摘要:小时候看《醉拳》,只觉得成龙像喝醉的猫一样东倒西歪,后来才懂,那是袁和平把粤剧里“醉八仙”的台步拆成电影语言,竹梯一抖,整个酒楼都成了舞台。
小时候看《醉拳》,只觉得成龙像喝醉的猫一样东倒西歪,后来才懂,那是袁和平把粤剧里“醉八仙”的台步拆成电影语言,竹梯一抖,整个酒楼都成了舞台。
他让功夫第一次有了“节奏感”。
不是快就是好,而是像呼吸,一呼一吸里藏着杀招。
《男儿当自强》里李连杰和甄子丹在竹林互殴,竹叶一飘,观众就明白谁心虚。
动作不再只是打架,而是说话。
拍《太极张三丰》时,他把书法的“顿笔”变成杨紫琼的转身,毛笔一顿,人跟着一顿,气就沉下去了。
原来打架也能写出“字”。
《咏春》更狠,杨紫琼的短棍像打字机,哒哒哒一串,对手还没反应过来就跪了。
女人打戏从此不再是花拳绣腿,而是“快、准、狠”三个字写在脸上。
到了《黑客帝国》,老外第一次发现,功夫可以像代码一样被重写。
子弹时间不是炫技,是让观众看清“中国功夫的每一帧逻辑”。
《精武英雄》里李连杰蒙眼打仓田保昭,其实打的是“看不见的民族情绪”。
拳头落在关节上,咔哒一声,观众心里跟着一紧。
昆汀拍《杀死比尔》,直接把袁和平请去东京剧院。
中式腿法配日式刀,血喷得像泼墨。
原来暴力也能跳芭蕾。
《霍元甲》的擂台戏,李连杰不再飞檐走壁,每一步都像秤砣落地。
袁和平说:“老了,就打出老的尊严。
”
《叶问3》最妙的是甄子丹和张晋的咏春对咏春,同门互殴,拳拳到肉却带着“师兄弟的客气”。

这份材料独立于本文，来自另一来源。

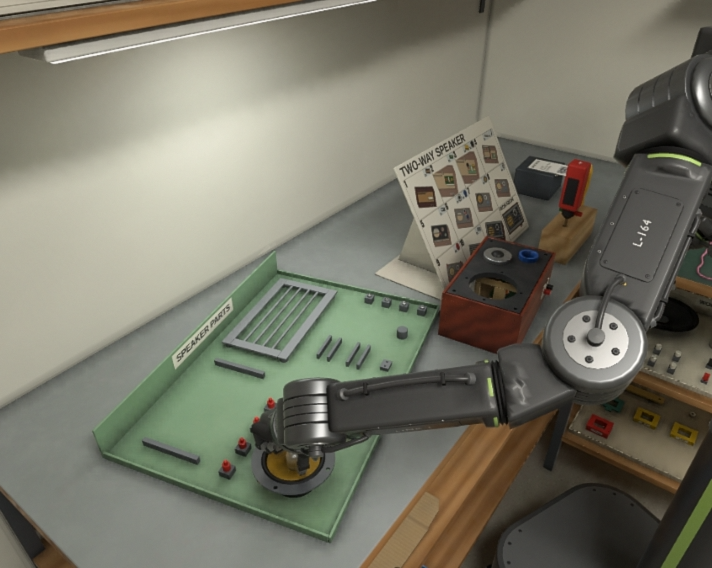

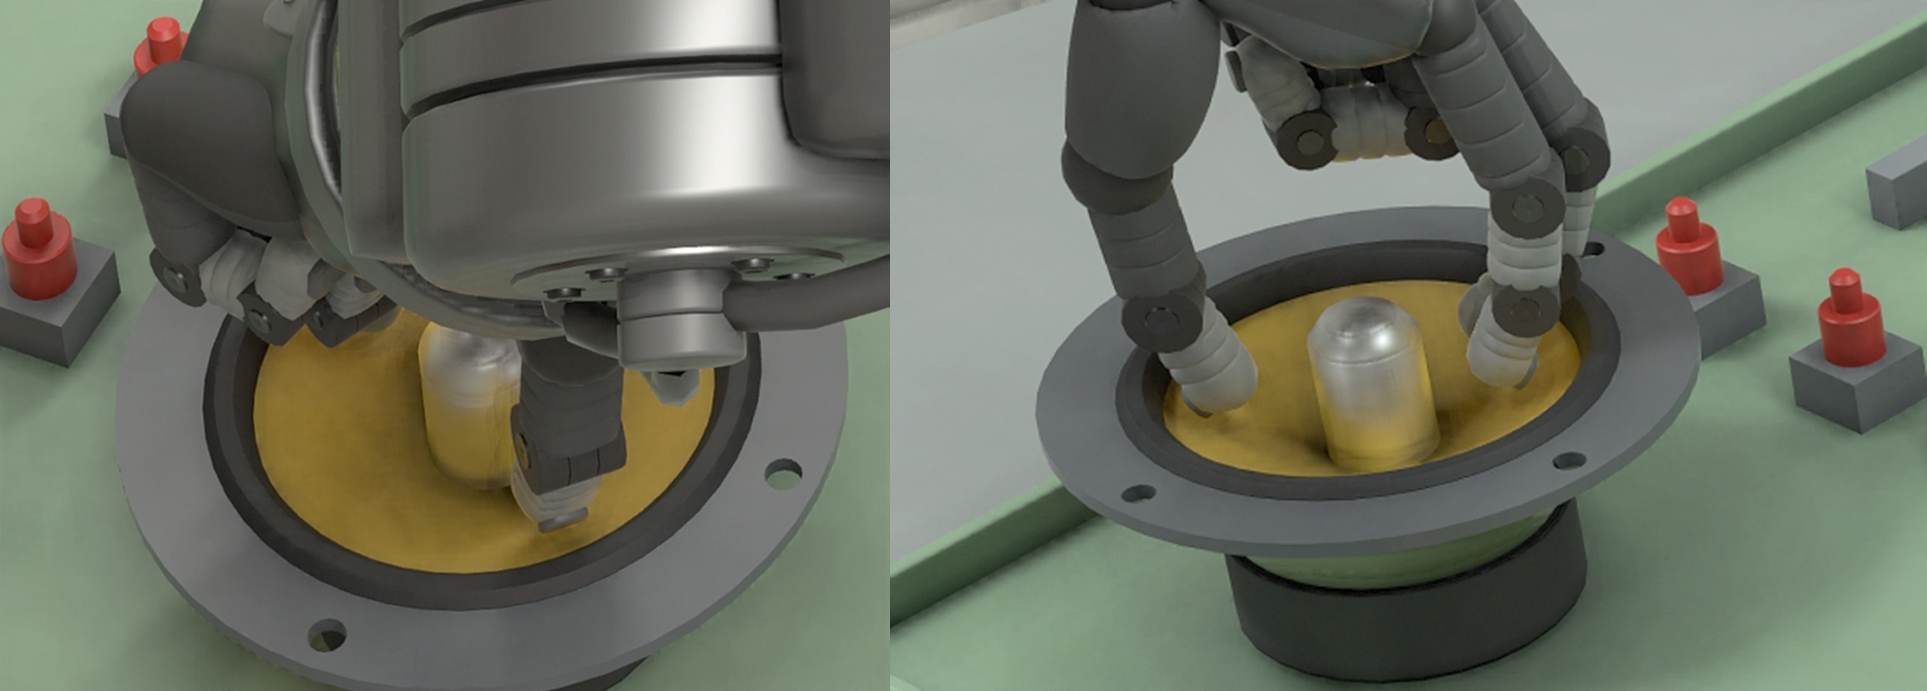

泰森插进来那几下,像坦克碾进瓷器店,中西打架的尺度一下就量出来了。
《铁马骝》里于荣光吊着威亚飞来飞去,观众第一次知道,轻功不是“飞”,是“飘”。
像风筝,线在手里,人却像要断。
袁和平的秘诀从来不是“打得多”,而是“打得像谁”。
成龙的醉,李连杰的稳,杨紫琼的脆,甄子丹的狠,他把每个人的性格写进动作里。
现在回头看,他其实一直在做一件事:让功夫说话。
不是台词,是骨头和骨头的对话。